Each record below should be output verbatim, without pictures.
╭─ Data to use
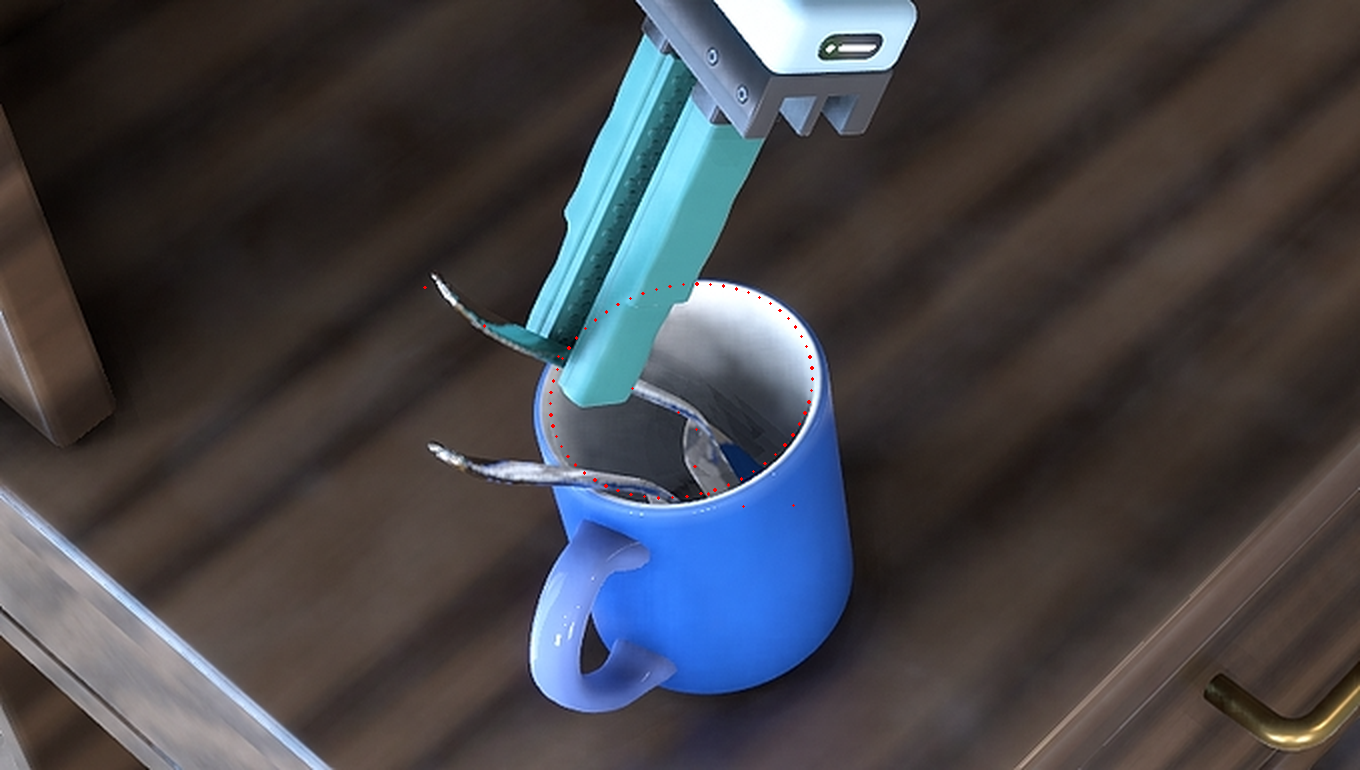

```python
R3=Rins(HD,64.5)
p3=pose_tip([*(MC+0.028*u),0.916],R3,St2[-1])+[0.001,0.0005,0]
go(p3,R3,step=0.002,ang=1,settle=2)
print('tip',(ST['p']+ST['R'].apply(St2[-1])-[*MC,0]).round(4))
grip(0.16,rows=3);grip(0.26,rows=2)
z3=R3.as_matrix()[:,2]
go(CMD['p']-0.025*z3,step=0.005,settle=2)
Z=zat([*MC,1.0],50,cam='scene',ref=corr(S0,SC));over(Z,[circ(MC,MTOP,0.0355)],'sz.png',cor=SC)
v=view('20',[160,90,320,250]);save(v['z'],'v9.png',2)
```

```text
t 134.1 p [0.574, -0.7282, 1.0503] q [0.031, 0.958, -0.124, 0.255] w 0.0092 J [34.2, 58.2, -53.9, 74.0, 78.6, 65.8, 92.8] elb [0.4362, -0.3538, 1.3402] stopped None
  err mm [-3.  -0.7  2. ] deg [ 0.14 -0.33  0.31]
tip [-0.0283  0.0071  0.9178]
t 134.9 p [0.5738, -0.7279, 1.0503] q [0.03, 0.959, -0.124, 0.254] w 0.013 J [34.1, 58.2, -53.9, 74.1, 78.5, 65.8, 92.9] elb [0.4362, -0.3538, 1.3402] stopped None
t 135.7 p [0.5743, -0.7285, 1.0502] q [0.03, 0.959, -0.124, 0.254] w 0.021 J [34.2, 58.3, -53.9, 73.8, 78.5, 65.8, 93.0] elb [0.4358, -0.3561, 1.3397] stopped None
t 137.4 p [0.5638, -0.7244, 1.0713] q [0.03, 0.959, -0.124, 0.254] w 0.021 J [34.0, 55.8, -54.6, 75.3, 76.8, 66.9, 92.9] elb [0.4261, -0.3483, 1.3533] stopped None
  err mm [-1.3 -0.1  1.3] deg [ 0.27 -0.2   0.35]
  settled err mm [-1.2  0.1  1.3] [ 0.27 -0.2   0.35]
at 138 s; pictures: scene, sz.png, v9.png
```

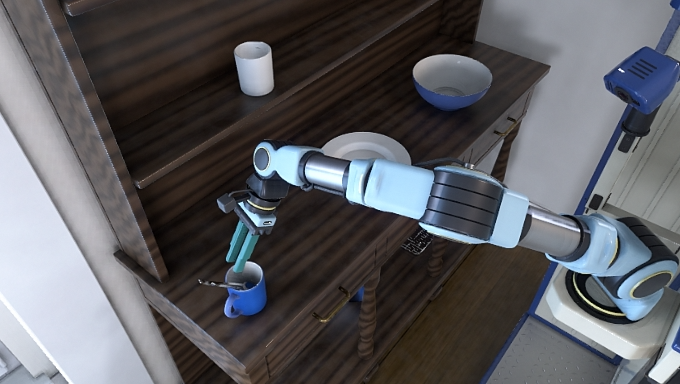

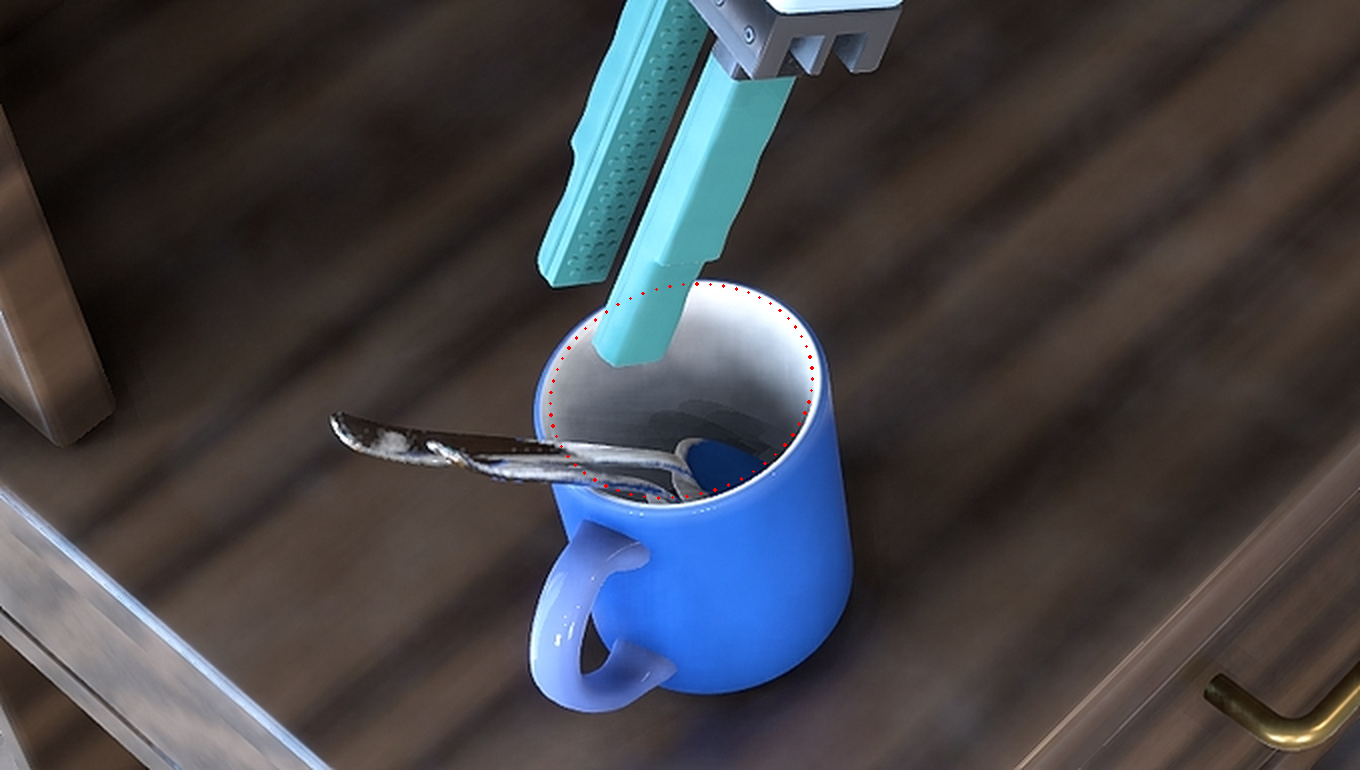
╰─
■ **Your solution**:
```python
R3=Rins(HD,64.5)
p3=pose_tip([*(MC+0.028*u),0.916],R3,St2[-1])+[0.001,0.0005,0]
go(p3,R3,step=0.002,ang=1,settle=2)
print('tip',(ST['p']+ST['R'].apply(St2[-1])-[*MC,0]).round(4))
grip(0.16,rows=3);grip(0.26,rows=2)
z3=R3.as_matrix()[:,2]
go(CMD['p']-0.025*z3,step=0.005,settle=2)
Z=zat([*MC,1.0],50,cam='scene',ref=corr(S0,SC));over(Z,[circ(MC,MTOP,0.0355)],'sz.png',cor=SC)
v=view('20',[160,90,320,250]);save(v['z'],'v9.png',2)
```

```text
t 134.1 p [0.574, -0.7282, 1.0503] q [0.031, 0.958, -0.124, 0.255] w 0.0092 J [34.2, 58.2, -53.9, 74.0, 78.6, 65.8, 92.8] elb [0.4362, -0.3538, 1.3402] stopped None
  err mm [-3.  -0.7  2. ] deg [ 0.14 -0.33  0.31]
tip [-0.0283  0.0071  0.9178]
t 134.9 p [0.5738, -0.7279, 1.0503] q [0.03, 0.959, -0.124, 0.254] w 0.013 J [34.1, 58.2, -53.9, 74.1, 78.5, 65.8, 92.9] elb [0.4362, -0.3538, 1.3402] stopped None
t 135.7 p [0.5743, -0.7285, 1.0502] q [0.03, 0.959, -0.124, 0.254] w 0.021 J [34.2, 58.3, -53.9, 73.8, 78.5, 65.8, 93.0] elb [0.4358, -0.3561, 1.3397] stopped None
t 137.4 p [0.5638, -0.7244, 1.0713] q [0.03, 0.959, -0.124, 0.254] w 0.021 J [34.0, 55.8, -54.6, 75.3, 76.8, 66.9, 92.9] elb [0.4261, -0.3483, 1.3533] stopped None
  err mm [-1.3 -0.1  1.3] deg [ 0.27 -0.2   0.35]
  settled err mm [-1.2  0.1  1.3] [ 0.27 -0.2   0.35]
at 138 s; pictures: scene, sz.png, v9.png
```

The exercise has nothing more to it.